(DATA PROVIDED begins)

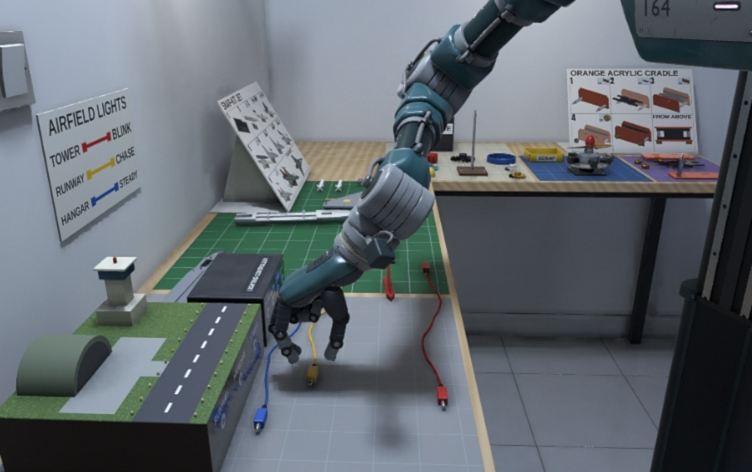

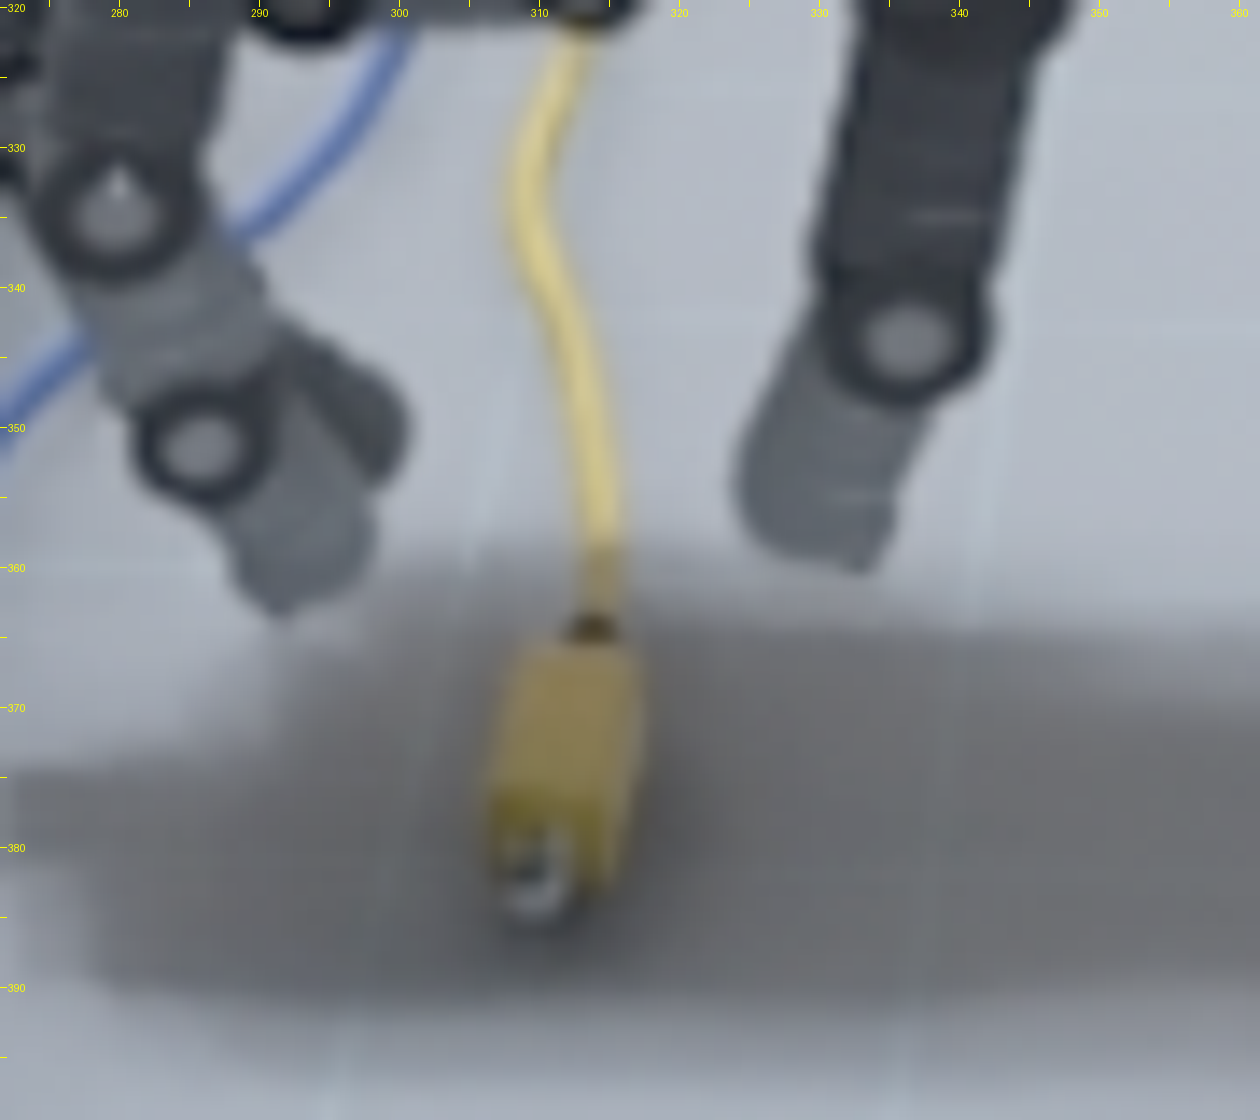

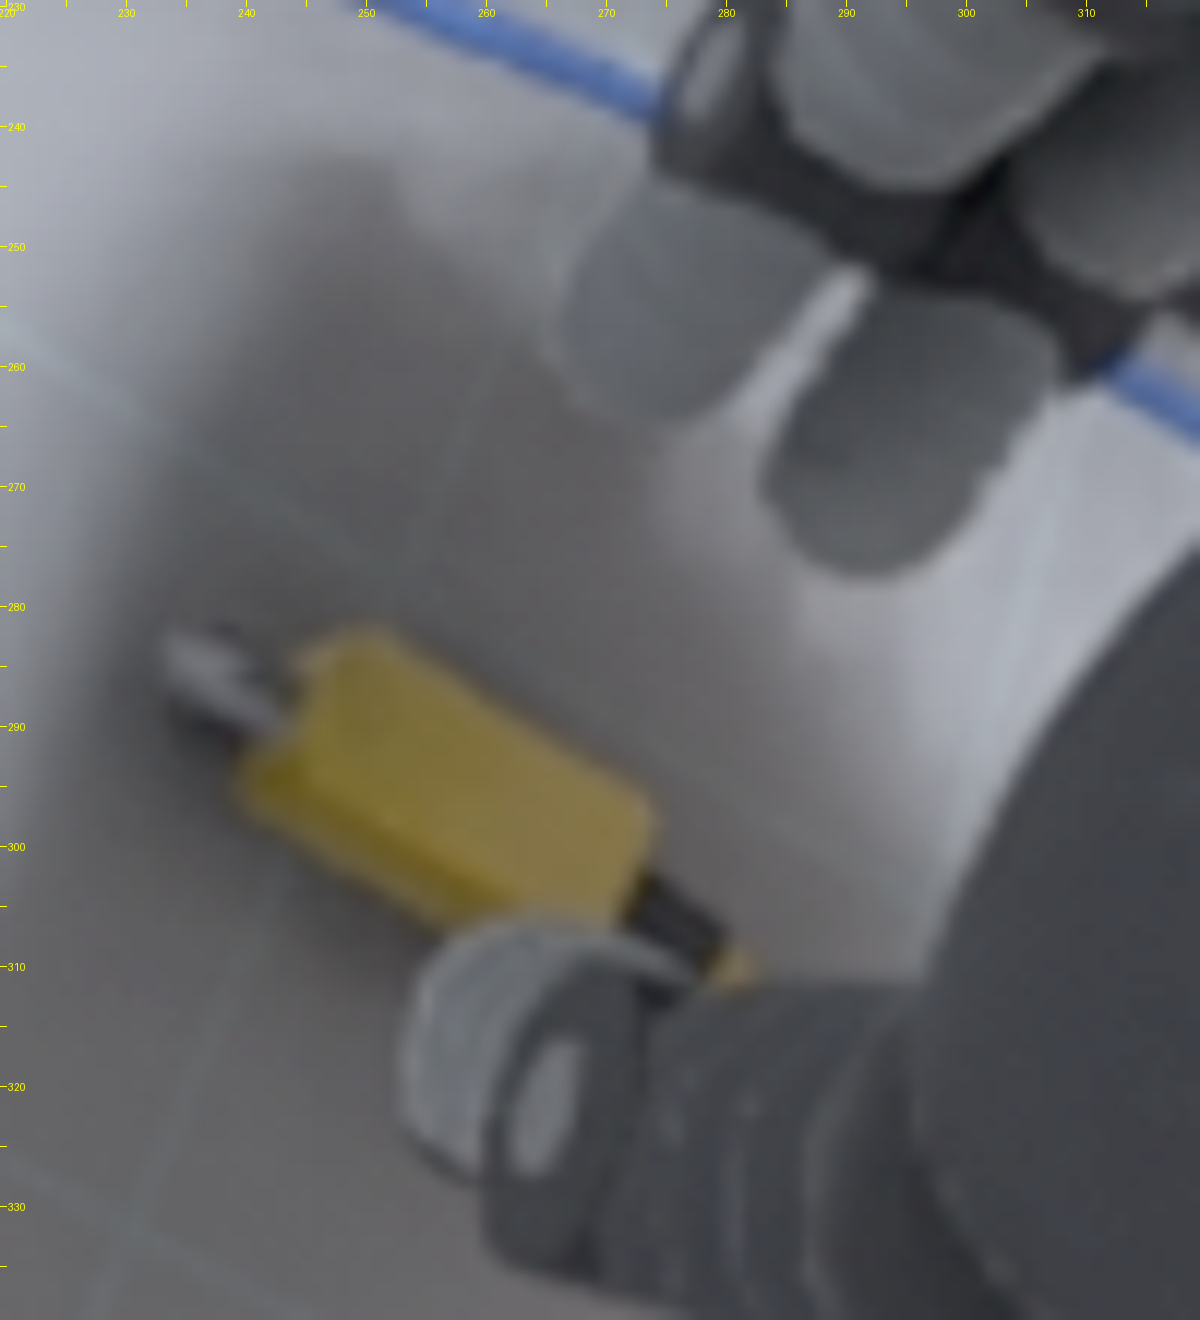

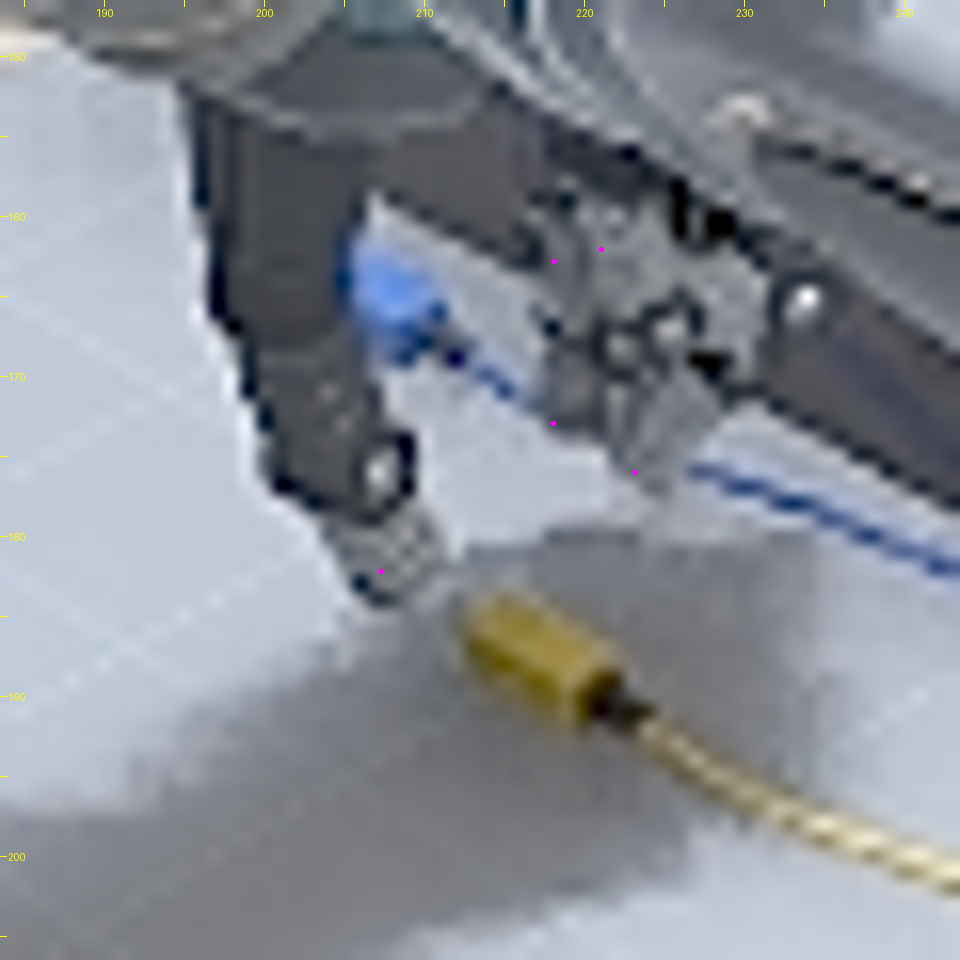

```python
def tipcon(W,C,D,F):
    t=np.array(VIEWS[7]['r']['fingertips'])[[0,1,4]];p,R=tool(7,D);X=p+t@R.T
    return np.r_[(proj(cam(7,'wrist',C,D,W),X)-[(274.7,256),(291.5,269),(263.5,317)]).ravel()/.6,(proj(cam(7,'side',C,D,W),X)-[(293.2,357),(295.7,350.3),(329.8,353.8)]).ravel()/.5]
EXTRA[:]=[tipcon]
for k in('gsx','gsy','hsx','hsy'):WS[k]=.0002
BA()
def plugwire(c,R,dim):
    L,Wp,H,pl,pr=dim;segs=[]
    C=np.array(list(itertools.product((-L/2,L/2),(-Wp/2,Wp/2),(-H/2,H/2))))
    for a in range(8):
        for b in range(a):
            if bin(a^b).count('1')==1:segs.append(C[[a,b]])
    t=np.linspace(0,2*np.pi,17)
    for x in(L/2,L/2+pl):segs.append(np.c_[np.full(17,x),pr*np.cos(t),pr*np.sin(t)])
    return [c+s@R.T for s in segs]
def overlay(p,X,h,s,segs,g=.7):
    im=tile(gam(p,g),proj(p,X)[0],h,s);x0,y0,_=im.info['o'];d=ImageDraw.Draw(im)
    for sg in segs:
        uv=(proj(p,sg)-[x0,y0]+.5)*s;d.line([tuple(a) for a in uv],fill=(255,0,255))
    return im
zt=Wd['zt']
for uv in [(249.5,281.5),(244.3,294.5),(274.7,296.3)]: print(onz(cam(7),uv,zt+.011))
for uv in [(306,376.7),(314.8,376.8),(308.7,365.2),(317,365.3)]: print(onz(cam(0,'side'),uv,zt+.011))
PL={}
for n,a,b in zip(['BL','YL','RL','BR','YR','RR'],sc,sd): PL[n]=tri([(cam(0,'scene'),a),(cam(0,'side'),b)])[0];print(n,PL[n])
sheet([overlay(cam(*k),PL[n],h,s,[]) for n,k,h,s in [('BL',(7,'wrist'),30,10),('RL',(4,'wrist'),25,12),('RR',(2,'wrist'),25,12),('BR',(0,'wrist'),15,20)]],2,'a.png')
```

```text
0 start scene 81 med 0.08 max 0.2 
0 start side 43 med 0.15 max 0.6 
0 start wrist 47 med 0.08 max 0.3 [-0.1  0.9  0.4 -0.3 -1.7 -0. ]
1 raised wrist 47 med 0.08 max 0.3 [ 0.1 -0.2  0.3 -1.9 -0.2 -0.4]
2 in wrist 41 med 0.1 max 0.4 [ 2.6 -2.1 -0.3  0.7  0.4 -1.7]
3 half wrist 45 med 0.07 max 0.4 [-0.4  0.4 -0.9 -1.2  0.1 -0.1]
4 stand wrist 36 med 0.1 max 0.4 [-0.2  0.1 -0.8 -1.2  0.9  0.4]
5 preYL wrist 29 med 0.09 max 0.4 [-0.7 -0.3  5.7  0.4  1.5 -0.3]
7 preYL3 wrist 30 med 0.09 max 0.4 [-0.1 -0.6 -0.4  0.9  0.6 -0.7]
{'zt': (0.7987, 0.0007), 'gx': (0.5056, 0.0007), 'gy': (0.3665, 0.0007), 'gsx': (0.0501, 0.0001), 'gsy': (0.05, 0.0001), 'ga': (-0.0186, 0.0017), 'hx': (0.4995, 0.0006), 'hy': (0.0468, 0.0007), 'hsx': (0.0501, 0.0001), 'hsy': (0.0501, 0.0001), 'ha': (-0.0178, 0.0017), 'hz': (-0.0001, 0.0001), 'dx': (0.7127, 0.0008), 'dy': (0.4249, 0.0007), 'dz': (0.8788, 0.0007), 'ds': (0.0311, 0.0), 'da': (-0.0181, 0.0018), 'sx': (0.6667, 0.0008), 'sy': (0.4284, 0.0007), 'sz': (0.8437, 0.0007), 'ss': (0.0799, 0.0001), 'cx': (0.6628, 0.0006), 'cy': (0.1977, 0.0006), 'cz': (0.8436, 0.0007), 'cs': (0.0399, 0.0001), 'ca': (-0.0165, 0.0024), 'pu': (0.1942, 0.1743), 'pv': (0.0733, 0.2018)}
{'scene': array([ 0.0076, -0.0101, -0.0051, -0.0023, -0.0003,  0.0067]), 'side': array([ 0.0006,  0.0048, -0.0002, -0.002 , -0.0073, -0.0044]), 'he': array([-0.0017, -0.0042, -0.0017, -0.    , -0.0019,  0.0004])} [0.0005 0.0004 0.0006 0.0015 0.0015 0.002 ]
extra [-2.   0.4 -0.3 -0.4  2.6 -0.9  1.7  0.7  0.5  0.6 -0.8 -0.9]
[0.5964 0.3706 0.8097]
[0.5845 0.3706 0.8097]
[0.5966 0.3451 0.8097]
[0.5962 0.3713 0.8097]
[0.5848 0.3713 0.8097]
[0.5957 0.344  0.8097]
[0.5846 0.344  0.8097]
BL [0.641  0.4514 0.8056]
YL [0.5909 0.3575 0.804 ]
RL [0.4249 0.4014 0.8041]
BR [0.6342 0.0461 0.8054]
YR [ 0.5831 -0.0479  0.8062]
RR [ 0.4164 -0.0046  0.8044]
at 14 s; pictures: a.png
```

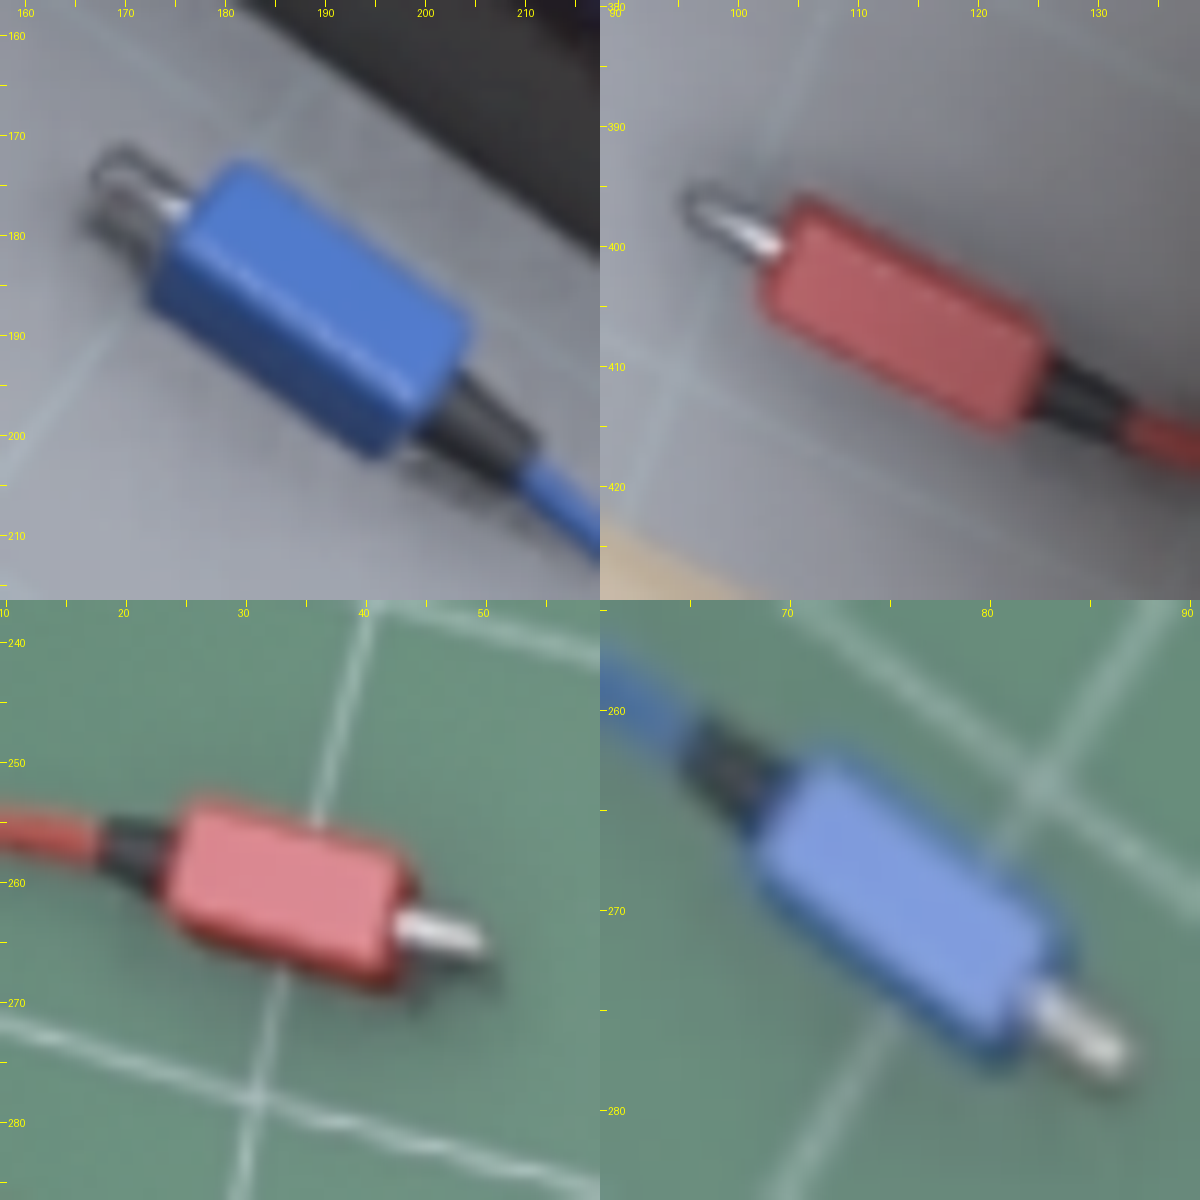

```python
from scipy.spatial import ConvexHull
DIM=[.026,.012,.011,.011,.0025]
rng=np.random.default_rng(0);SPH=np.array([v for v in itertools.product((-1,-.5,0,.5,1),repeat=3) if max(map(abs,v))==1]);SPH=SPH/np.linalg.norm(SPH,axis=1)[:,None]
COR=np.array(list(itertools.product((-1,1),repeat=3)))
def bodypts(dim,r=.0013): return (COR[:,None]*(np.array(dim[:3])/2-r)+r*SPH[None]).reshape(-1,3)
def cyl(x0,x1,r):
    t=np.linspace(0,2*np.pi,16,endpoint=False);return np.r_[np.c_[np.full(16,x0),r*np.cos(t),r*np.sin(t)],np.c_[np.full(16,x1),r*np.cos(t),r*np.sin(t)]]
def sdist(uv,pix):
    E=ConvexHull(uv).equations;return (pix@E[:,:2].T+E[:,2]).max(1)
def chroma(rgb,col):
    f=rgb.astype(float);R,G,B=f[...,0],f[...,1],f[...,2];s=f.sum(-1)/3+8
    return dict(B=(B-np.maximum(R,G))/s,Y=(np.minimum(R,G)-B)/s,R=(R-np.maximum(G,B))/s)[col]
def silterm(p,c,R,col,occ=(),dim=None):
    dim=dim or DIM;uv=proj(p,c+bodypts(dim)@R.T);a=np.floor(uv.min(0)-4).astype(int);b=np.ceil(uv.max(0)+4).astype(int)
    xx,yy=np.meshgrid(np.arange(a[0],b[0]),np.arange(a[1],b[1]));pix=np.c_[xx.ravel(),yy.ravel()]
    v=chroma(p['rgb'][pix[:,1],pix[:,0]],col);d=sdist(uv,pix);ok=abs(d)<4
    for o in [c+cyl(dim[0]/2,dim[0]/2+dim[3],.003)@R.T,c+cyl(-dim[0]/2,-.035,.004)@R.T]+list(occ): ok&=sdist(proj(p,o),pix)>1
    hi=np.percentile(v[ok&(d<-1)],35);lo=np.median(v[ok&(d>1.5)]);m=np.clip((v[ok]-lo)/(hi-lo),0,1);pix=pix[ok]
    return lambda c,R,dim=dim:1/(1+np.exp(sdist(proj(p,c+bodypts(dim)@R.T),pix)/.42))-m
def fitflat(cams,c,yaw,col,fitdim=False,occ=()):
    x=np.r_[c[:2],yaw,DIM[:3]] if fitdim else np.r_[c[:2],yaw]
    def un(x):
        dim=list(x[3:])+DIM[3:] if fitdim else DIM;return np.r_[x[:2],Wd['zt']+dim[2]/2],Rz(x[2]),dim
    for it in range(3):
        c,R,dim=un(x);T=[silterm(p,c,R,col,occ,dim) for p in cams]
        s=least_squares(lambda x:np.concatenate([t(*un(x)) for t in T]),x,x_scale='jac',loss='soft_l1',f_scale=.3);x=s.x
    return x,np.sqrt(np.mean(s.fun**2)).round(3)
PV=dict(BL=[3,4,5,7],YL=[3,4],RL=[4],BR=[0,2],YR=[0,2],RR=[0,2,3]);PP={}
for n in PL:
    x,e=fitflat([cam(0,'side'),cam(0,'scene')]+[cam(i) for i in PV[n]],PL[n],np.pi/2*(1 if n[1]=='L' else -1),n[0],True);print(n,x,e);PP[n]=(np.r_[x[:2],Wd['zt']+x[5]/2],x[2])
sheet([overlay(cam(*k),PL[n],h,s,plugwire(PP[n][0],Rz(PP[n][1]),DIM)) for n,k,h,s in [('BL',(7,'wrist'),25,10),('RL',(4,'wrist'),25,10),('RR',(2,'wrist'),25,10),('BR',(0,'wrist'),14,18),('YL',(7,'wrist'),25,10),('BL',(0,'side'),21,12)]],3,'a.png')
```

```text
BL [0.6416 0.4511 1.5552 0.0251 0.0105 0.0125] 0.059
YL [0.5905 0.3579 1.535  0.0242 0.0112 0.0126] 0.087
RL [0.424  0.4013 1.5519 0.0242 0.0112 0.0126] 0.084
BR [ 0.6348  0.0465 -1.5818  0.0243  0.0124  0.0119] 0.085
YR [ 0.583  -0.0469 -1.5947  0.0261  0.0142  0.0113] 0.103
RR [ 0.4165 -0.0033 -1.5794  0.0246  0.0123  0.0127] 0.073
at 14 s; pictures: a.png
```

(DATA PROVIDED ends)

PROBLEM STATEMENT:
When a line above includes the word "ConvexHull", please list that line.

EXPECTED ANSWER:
from scipy.spatial import ConvexHull
    E=ConvexHull(uv).equations;return (pix@E[:,:2].T+E[:,2]).max(1)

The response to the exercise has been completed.